Sixteen was laughing. "Apologies, man. Gotta take my kicks where I can get 'em in here! But you get it now, right?"

Desmond nodded. "That…thing, that was a memory. One of mine."

"Exactly. You're gonna want to keep a lookout for those artifacts in the memories you access when you head through there," Sixteen pointed to the gate with the blue glow. "When you collect enough in a sequence, those doors up the hill will open up. They're physical representations of file folders, in case you care. Inside you'll find the raw data. You'll need to access all of it, in the right order, to reclaim your own long-term memories. Basically you're doing a hard reboot and reloading your operating system from an external hard drive backup. Only the computer is your brain."

"No pressure or anything."

"Nah, if you fuck it up you'll just end up like me. Nothing to worry about."

"Good to know."

Sixteen stood up and stretched, offered Desmond a hand up. "You should probably get going. We've spent too long in here. The Animus'll be sending through an antivirus program and you do not want to be here when it scans this file."

"What about you?" Desmond accepted the hand. Sixteen was almost exactly his same height, and they ended up eye-to-eye.

"Eh, I'll be fine. I've got lots of little hidey-holes scattered around this thing's hard drive. Since I don't have to worry about waking up anymore, it makes it easier. Oh, that reminds me," Sixteen let go of his hand and grabbed his shoulders. "This isn't normal operations, got that?"

"No, we've only spent the last half hour talking about that very thing. So of course I don't got it."

Sixteen shook his head. "I'm dead serious here, Desmond. You're not experiencing things through the memories anymore, you're experiencing them in the memories. As far as your brain's concerned, this shit's happening. Not like usual, when you've got the programming between you and whatever's going on in your ancestor's life. If you get hurt in here now – or I should say when, actually, given our lineage – the effects are gonna show up on your real body out there. Not exactly the same, obviously. But-"

Desmond cut him off, brushed away his hands, "I already know about that."

"Ah. You were getting the ghosts, huh? Guess they were working you pretty hard if it only took you a few months to see them."

"Yeah. I was wondering why they named it the bleeding effect. Seemed kind of sinister. Turns out it was pretty literal."

"Guess I don't have to tell you, you might not wake up in the best shape."

"Whatever. I'll take it over not waking up at all."

His predecessor looked him up and down with a thoughtful expression. "Yeah, I think you'll be able to handle it." The air around them, previously damp with sea mist, took on a strangely dry, metallic smell.
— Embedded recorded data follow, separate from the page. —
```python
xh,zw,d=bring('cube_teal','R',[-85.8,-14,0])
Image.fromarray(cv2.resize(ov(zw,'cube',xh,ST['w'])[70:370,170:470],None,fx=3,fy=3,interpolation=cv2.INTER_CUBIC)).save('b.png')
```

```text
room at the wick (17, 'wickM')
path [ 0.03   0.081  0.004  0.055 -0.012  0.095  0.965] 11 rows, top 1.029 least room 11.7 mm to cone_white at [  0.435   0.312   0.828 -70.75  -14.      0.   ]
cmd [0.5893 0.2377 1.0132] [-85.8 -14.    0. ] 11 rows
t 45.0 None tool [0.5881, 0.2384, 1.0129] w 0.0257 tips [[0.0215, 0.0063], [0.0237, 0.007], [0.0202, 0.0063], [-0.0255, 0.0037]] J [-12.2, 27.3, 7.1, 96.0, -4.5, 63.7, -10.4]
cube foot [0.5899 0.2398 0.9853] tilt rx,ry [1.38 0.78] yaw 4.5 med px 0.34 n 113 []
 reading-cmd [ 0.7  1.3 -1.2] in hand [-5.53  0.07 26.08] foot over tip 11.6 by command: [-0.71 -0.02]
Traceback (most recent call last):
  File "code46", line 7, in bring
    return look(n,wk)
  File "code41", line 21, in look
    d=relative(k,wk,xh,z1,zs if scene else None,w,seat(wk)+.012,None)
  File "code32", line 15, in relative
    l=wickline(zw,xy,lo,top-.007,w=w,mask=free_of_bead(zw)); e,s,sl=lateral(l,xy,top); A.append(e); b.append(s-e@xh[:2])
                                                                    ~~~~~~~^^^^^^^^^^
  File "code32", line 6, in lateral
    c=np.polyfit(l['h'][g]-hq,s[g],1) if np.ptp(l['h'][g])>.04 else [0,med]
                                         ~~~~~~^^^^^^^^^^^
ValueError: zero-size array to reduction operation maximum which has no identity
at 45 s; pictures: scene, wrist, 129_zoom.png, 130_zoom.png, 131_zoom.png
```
Sixteen glanced at the sky. "Okay, we've officially outstayed our welcome. Get going, but don't stay in the memories too long either. Once you get in there you'll be able to access a kind of super-basic user menu, use it to get back out here a couple times every sequence. I'll meet you. Gotta keep moving around to stay ahead of the system. And hey, good luck!" With that, Sixteen's form froze in place. The color faded out of it, then it disappeared, starting in the middle and spreading outwards.

Desmond could see something coming over the horizon. It looked a lot like a giant wave. He definitely didn't want to stick around to find out what would happen when it reached the island. Giving himself no time to change his mind, he ran through the glowing blue gate.